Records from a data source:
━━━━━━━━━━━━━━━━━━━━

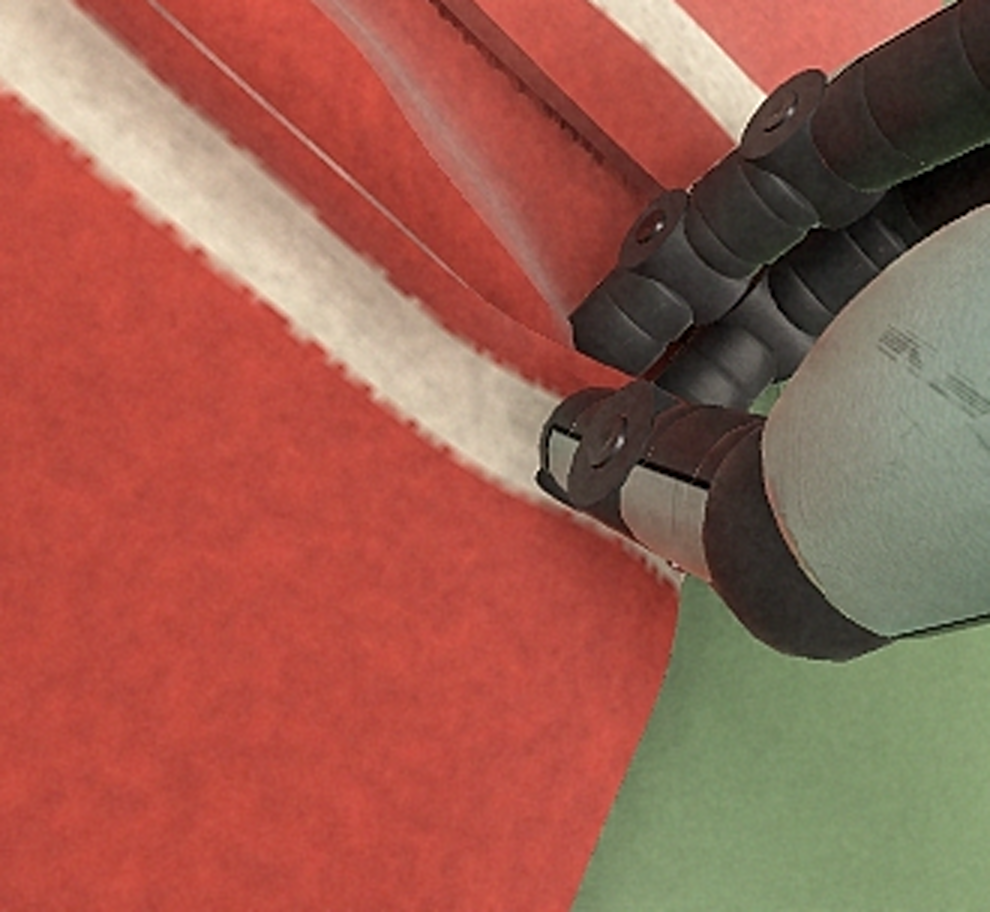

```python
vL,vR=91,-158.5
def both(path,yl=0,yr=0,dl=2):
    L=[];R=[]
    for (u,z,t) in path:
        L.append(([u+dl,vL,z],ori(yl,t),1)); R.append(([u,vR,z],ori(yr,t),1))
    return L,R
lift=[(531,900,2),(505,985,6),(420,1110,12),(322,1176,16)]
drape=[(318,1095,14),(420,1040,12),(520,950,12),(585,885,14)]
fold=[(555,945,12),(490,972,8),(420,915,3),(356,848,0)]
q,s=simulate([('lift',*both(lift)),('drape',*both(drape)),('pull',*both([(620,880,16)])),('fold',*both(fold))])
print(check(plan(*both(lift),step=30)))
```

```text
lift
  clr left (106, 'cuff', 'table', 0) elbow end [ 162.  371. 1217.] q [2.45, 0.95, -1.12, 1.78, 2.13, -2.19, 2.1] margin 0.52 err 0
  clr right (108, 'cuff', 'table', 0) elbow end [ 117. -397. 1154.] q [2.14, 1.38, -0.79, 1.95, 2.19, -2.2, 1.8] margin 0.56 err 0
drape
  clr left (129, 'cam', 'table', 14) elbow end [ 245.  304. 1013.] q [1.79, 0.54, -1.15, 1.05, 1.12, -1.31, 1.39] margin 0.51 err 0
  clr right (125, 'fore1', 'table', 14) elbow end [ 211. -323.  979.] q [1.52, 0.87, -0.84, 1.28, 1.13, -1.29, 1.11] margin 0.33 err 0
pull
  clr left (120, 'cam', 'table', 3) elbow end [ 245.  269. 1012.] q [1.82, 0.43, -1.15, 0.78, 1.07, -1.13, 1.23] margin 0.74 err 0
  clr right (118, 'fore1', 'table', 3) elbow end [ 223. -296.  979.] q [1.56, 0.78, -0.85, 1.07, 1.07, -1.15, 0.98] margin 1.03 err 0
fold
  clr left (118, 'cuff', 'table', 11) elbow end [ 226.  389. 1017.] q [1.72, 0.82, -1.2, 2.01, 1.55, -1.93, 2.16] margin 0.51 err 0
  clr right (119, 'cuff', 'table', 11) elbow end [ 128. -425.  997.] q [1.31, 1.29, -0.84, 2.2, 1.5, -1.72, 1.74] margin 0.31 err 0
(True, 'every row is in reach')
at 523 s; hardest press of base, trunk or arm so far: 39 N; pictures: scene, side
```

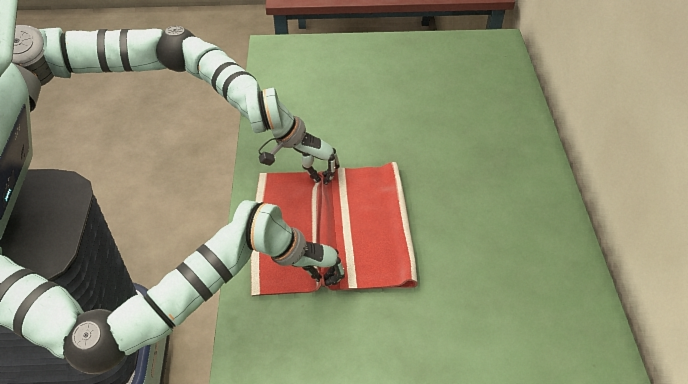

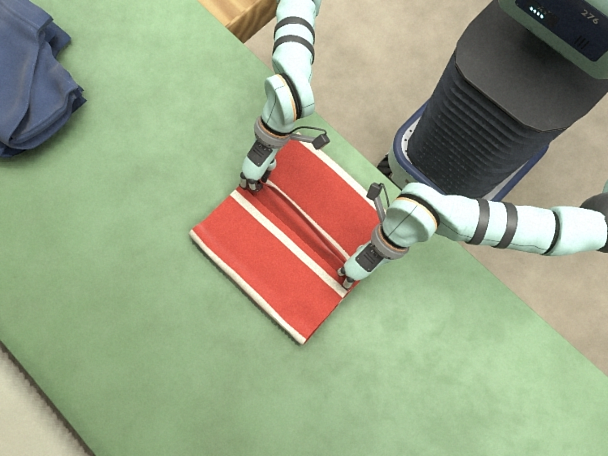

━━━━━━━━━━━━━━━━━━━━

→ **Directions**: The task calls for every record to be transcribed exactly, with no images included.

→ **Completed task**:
```python
vL,vR=91,-158.5
def both(path,yl=0,yr=0,dl=2):
    L=[];R=[]
    for (u,z,t) in path:
        L.append(([u+dl,vL,z],ori(yl,t),1)); R.append(([u,vR,z],ori(yr,t),1))
    return L,R
lift=[(531,900,2),(505,985,6),(420,1110,12),(322,1176,16)]
drape=[(318,1095,14),(420,1040,12),(520,950,12),(585,885,14)]
fold=[(555,945,12),(490,972,8),(420,915,3),(356,848,0)]
q,s=simulate([('lift',*both(lift)),('drape',*both(drape)),('pull',*both([(620,880,16)])),('fold',*both(fold))])
print(check(plan(*both(lift),step=30)))
```

```text
lift
  clr left (106, 'cuff', 'table', 0) elbow end [ 162.  371. 1217.] q [2.45, 0.95, -1.12, 1.78, 2.13, -2.19, 2.1] margin 0.52 err 0
  clr right (108, 'cuff', 'table', 0) elbow end [ 117. -397. 1154.] q [2.14, 1.38, -0.79, 1.95, 2.19, -2.2, 1.8] margin 0.56 err 0
drape
  clr left (129, 'cam', 'table', 14) elbow end [ 245.  304. 1013.] q [1.79, 0.54, -1.15, 1.05, 1.12, -1.31, 1.39] margin 0.51 err 0
  clr right (125, 'fore1', 'table', 14) elbow end [ 211. -323.  979.] q [1.52, 0.87, -0.84, 1.28, 1.13, -1.29, 1.11] margin 0.33 err 0
pull
  clr left (120, 'cam', 'table', 3) elbow end [ 245.  269. 1012.] q [1.82, 0.43, -1.15, 0.78, 1.07, -1.13, 1.23] margin 0.74 err 0
  clr right (118, 'fore1', 'table', 3) elbow end [ 223. -296.  979.] q [1.56, 0.78, -0.85, 1.07, 1.07, -1.15, 0.98] margin 1.03 err 0
fold
  clr left (118, 'cuff', 'table', 11) elbow end [ 226.  389. 1017.] q [1.72, 0.82, -1.2, 2.01, 1.55, -1.93, 2.16] margin 0.51 err 0
  clr right (119, 'cuff', 'table', 11) elbow end [ 128. -425.  997.] q [1.31, 1.29, -0.84, 2.2, 1.5, -1.72, 1.74] margin 0.31 err 0
(True, 'every row is in reach')
at 523 s; hardest press of base, trunk or arm so far: 39 N; pictures: scene, side
```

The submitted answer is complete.